Honduras, however, is closer. Last year the nation’s oligarchs and the military forced out the elected President, Manuel Zalaya, who was doing too much for the poor of his country, who make up the overwhelming majority of the population. While Lula’s Brazil offered dramatic support, sheltering Zalaya in their embassy- signaling, at least, that he wasn’t going to tolerate coups returning as a Latin American trend – the Obama administration tacitly blessed the overthrow by doing nothing to help Zalaya. Sham election were eventually held, but the left wasn’t allowed to participate and the winner of a run-off between two pro-oligarchs was embraced by the US.

It is in this context that perhaps the greatest Honduran side in history takes the field in South Africa. Made up entirely of Indiginous, mestizio, and African-Honduran players, the side resembles the population of the country – not the oligarchic families who have ruled the nation since it’s inception. Wilson Palacios, of Tottenham Hotspurs, and Maynor Figueroa of Wigan Athletic are both established stars in the English Premier League – and while the side is given little hope of advancing from a first-round group that includes tournament favorite Span and a Chilean side considered one of the sleepers in the tournament, Honduras is poised to be much more competitive than the nation’s fans could ever have expected only a few years ago.

So, what does a national side like Honduras represent, if anything, politically to its fans, to the nation – what about to political-minded people around the globe. Should the team be shunned, rooted against as there’s a long-history of repressive political regimes embracing successful national sides for their political gain and glory (a sin the left is as guilty of as the right, witness the propaganda surrounding Soviet and Eastern European sides during the cold war years) – or should the team be embraced as the champions of the people of Honduras.

It seems almost a foreign question to ask in 2010 – was in the 60s and 70s? Has anything changed in this regard? Many sports journalists loudly declare that such questions are inappropriate, that they ruin the game on the field, that fans hate such intrusions into the sanctuary from the “real world” that spectator sports provide for fans. To my mind, those journalists simply should shut up, they speak only for themselves, as they, in effect, demand that sports fans be infantile and stupid – all the sports fans I know are more than capable of enjoying and revelling in the games on the field while also considering the deeper issues of the day, often looked at directly through the lense provide by the sports events itself. Texts have many readings, and this is as true of sports as it is of art and literature – in fact, anyone who suggests you shouldn’t let your mind go wherever it wants when involved in leisure activities (i.e. watching or playing sports) would be very unpopular on the playground.

Though, of course, much of the world will object that soccer is much more important than a leisure activity – but the texture of that objection is not at the inclusion of politics and economics but clearly through its inclusion – look at the majority of Manchester-based Man U fans who embraced the protest movement against the current American owners demanding that the team essentially be socialized – and, in general, the finances of global soccer have provided a clear window into the brutally unjust fall-out from the global financial crisis (clubs folding, others being propelled to the top of the game via some international billionaire as deus ex machina).
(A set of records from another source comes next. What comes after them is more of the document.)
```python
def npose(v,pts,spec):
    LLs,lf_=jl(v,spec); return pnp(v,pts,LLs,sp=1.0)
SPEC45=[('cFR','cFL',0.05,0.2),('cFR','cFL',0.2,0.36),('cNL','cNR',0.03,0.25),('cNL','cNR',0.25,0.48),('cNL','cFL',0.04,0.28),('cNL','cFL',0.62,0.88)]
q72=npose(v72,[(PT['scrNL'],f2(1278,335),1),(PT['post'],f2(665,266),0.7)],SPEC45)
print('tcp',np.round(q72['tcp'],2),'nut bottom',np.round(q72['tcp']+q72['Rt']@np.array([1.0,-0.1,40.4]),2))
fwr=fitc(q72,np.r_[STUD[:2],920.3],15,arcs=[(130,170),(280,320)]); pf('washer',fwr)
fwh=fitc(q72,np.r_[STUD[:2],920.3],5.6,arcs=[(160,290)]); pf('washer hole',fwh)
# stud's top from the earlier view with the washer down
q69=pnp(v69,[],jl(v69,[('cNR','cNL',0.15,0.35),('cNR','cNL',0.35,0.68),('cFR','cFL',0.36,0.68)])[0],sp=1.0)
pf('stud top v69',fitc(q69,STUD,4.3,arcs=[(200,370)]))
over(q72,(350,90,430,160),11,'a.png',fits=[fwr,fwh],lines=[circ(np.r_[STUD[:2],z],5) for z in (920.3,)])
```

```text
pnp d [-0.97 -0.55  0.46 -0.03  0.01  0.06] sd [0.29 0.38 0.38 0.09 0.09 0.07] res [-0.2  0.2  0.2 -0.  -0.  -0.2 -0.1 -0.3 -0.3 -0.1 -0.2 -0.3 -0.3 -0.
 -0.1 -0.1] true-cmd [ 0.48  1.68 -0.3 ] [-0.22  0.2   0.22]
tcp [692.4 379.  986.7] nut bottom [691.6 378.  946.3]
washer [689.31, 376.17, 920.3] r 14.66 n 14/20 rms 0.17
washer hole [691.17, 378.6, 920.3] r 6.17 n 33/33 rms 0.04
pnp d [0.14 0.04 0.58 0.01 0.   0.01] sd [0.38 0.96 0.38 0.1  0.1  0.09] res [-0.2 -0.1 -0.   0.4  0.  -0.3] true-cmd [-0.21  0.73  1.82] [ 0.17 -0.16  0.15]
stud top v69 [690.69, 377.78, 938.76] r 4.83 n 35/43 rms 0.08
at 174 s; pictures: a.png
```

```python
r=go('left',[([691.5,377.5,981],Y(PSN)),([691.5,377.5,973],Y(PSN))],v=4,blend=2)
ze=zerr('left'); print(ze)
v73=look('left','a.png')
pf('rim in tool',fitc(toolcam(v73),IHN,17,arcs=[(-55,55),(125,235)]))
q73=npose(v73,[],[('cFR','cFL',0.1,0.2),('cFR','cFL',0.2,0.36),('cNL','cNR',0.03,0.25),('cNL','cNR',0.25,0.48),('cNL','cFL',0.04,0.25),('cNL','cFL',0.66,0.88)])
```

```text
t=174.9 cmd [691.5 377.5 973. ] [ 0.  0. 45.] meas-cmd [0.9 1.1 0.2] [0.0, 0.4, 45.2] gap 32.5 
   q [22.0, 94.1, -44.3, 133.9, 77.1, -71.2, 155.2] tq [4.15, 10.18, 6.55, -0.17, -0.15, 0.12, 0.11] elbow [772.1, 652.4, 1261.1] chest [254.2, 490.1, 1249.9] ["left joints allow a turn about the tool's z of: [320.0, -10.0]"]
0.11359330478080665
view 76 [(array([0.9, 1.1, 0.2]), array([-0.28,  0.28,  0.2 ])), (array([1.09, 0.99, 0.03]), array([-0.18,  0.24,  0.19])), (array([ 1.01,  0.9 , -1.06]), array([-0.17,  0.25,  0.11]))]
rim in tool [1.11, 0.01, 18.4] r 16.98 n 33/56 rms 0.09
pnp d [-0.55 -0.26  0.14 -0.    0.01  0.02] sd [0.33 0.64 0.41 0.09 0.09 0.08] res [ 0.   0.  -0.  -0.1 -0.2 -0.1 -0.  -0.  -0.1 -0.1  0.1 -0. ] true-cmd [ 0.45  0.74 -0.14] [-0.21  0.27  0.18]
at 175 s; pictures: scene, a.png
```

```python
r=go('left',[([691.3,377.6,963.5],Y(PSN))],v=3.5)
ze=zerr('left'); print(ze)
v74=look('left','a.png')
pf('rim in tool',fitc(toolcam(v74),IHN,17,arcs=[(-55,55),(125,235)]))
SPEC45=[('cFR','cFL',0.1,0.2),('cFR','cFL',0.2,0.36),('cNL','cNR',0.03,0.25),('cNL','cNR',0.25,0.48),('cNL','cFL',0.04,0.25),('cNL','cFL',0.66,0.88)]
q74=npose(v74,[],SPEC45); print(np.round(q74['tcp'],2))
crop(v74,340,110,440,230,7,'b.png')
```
Of course, Honduras has a priveleged and infamous place in the history of soccer and politics – as a four day war broke out between El Salvador and Honduras after their national teams squared off for a World Cup qualifying match in July 1969. the conflict, known as the Soccer War. The military battle was inconclusive – less so on the soccer field as El Salvador proceeded to qualify for the finals in Mexico in 1970.

The episode betrays the level of passion for football in Honduras and throughout Central America (and, of course, the world). As the domestic situation in Honduras remains on a razors edge, and the sport as central to the lives of Honduras, the nuances of the political significance of this year’s national team is an issue that The People’s Game will unearth.